This was an appeal against a decision of the court allowing an ex parte motion for the winding up of the appellant. The appeal was premised on the ground that the ex parte order was made against other parties who were not parties to the proceedings and were deprived of the right to be heard. The appellant further argued that the ex parte order was made without notice of the motion seeking the said orders being served on them which was regarded as contravening Order 4 of the Companies Winding-up Rules (the rules). The appellant also alleged abuse of court process by the respondent.
The respondent opposed the appeal by pointing out that issues raised by the appellant were substantial issues which cannot be dealt with in a preliminary objection. The respondent further disputed allegations of abuse of court process arguing that they at no point maintained two similar cases against the appellant.
The court held that where an order made by a court affects the interest of a non-party to a suit, the said party whose interest has been affected should complain. It ruled that it was out of place for the appellant to complain on behalf of the other parties. The court further pointed out that Order 4 of the rules does not allow freezing of assets and that the respondent breached Order 4 by filing an ex parte without serving a notice on the appellant. Thus the appeal was upheld.
Trials – onus of proof in civil proceedings – plaintiff to adduce satisfactory evidence in support of their case
The appellant brought his initial suit against a decision of the main committee of the first respondent suspending him from the Lagos Polo Club. The initial suit was dismissed in its entirety.
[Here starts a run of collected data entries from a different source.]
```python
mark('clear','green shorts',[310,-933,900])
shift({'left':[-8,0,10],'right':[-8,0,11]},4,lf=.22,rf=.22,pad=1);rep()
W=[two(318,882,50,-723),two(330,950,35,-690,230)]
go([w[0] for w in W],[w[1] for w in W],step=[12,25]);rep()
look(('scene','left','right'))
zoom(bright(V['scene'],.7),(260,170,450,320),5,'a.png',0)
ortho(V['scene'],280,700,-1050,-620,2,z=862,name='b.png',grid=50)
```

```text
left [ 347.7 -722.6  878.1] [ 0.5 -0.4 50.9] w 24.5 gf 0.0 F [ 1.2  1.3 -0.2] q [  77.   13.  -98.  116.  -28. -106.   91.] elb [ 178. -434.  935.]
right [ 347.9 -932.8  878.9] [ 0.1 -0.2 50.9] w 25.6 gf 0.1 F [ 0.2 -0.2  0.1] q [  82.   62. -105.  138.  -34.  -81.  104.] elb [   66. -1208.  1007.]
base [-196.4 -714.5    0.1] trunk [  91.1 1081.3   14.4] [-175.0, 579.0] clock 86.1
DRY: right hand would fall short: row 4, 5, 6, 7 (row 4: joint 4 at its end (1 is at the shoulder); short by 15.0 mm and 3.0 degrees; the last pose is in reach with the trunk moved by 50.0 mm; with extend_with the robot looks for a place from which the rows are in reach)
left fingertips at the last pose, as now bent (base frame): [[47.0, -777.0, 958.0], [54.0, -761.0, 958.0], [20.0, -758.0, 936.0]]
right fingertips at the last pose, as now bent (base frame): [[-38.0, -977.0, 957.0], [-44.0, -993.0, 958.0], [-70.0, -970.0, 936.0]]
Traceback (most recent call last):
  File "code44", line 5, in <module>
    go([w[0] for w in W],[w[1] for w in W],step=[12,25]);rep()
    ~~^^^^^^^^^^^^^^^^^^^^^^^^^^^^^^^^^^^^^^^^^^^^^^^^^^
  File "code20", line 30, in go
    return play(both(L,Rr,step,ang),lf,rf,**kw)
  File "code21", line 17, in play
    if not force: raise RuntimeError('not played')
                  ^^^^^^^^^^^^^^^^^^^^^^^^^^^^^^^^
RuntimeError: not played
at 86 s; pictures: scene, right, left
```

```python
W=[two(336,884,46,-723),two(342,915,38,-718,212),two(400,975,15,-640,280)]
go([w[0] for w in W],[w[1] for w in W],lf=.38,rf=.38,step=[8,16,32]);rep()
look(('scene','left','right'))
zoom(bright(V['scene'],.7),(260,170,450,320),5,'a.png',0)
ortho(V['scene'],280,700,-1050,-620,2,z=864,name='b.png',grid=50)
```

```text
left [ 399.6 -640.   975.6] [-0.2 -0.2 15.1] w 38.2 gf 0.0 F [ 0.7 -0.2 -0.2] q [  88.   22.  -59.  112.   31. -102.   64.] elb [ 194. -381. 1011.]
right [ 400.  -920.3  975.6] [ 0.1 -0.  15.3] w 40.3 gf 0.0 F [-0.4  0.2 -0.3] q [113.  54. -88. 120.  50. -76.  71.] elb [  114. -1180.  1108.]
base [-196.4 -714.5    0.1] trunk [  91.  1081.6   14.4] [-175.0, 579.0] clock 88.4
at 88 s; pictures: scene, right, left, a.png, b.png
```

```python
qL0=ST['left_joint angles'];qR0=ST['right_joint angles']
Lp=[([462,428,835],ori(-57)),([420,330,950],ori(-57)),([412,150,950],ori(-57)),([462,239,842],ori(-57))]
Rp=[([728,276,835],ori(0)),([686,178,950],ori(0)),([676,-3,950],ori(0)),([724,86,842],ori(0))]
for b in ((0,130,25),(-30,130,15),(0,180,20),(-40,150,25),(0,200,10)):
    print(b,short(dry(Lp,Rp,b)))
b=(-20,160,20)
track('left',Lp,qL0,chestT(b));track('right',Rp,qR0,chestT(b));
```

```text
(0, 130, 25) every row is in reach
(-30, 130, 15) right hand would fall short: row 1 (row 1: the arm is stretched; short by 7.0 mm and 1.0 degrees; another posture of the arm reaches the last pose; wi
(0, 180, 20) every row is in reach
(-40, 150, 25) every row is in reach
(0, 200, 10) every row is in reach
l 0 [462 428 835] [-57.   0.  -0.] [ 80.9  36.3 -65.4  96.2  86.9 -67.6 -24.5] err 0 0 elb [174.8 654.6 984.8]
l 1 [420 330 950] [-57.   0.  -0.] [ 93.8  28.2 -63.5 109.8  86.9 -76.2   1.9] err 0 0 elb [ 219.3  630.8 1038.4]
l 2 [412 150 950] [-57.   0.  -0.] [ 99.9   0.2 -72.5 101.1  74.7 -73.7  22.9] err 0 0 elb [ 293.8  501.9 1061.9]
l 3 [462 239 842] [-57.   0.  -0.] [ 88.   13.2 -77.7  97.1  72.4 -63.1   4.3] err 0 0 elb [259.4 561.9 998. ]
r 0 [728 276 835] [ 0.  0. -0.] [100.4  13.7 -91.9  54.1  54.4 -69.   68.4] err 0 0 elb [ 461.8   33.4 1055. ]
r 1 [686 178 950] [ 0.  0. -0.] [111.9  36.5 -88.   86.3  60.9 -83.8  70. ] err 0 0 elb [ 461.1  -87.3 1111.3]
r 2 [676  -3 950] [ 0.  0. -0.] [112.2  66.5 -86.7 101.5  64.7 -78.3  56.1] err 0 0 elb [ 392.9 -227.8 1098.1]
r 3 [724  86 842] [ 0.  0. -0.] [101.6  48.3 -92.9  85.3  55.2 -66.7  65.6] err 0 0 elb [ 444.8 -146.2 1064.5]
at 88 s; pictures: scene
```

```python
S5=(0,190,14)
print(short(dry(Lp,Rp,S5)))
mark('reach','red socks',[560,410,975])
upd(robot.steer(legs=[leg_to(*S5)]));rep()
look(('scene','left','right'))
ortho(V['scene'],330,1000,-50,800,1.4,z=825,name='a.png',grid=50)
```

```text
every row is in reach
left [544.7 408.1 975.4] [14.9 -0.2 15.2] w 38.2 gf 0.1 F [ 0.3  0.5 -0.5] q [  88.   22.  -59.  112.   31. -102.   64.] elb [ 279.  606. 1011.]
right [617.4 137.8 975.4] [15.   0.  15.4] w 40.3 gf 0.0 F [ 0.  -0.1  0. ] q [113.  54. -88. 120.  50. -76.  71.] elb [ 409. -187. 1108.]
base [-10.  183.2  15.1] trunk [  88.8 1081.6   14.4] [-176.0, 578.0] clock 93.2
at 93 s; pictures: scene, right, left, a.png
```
The appeal concerned three issues. Issues one and two were decided together, and concerned whether the lower court was correct in holding that the respondents complied with the provisions of the Lagos Polo Club Constitution in suspending the appellant; and whether the main committee of the Club could delegate any part of its disciplinary functions to its Disciplinary Sub-Committee.
Generally, courts will rarely interfere with the decisions of voluntary associations except where rules of natural justice were ignored. At issue was whether the appellant was given a fair hearing, which the court held that he was. The main committee was empowered to discipline its members for misconduct. Furthermore, the main committee was empowered to co-opt other persons to act under its authority. The power to constitute a sub-committee was incidental to the power to co-opt persons. Issues one and two were resolved against the appellant.
Issue three concerned whether the lower court considered all the processes filed by the appellant when arriving at its decision. In determining issues, a court is not bound to list all the material considered. Failure to expressly mention all the different processes does not mean the trial court failed to consider them. The court found against the appellant on this issue.
The appeal was dismissed.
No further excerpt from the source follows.